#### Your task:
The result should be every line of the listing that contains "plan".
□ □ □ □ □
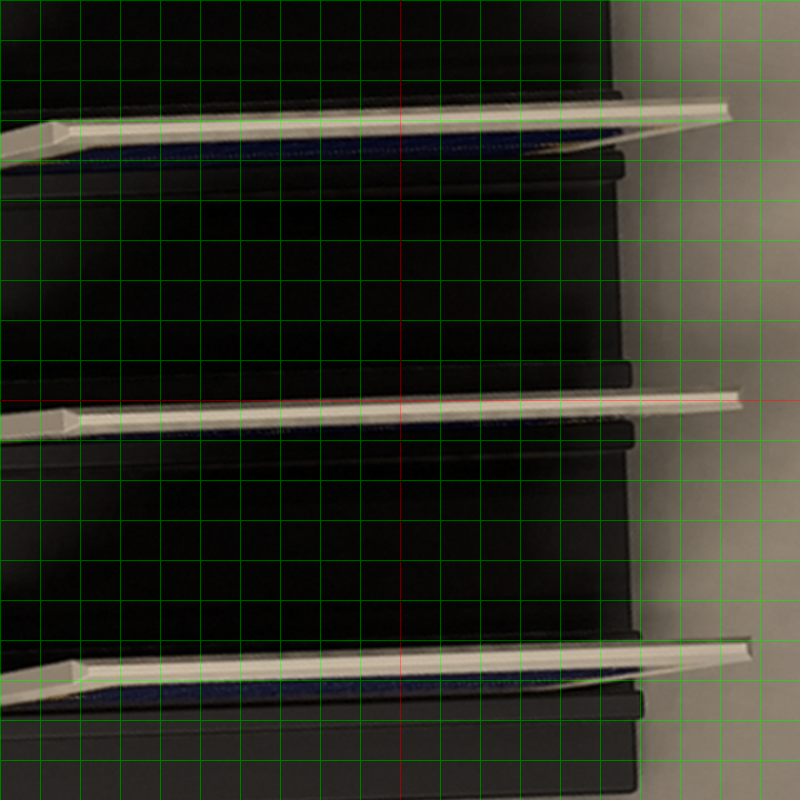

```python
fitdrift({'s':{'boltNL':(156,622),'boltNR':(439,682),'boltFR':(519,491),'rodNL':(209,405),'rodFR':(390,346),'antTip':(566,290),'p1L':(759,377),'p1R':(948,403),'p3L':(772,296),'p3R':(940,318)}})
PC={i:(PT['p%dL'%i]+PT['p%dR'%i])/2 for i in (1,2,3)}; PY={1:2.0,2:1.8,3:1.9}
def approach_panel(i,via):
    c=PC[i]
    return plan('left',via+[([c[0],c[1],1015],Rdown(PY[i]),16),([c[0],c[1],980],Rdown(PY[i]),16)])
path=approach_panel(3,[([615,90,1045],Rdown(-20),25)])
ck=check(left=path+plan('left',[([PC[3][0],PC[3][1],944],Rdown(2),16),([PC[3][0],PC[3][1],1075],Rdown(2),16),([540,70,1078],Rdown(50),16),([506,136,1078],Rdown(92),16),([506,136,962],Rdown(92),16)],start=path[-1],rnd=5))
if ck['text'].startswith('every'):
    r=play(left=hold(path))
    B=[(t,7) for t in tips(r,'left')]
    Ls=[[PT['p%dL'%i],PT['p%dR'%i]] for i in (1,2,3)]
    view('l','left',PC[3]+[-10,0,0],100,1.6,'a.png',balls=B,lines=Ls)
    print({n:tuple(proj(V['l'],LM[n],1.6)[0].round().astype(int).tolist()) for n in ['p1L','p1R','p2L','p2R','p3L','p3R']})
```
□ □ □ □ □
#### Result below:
    return plan('left',via+[([c[0],c[1],1015],Rdown(PY[i]),16),([c[0],c[1],980],Rdown(PY[i]),16)])
ck=check(left=path+plan('left',[([PC[3][0],PC[3][1],944],Rdown(2),16),([PC[3][0],PC[3][1],1075],Rdown(2),16),([540,70,1078],Rdown(50),16),([506,136,1078],Rdown(92),16),([506,136,962],Rdown(92),16)],start=path[-1],rnd=5))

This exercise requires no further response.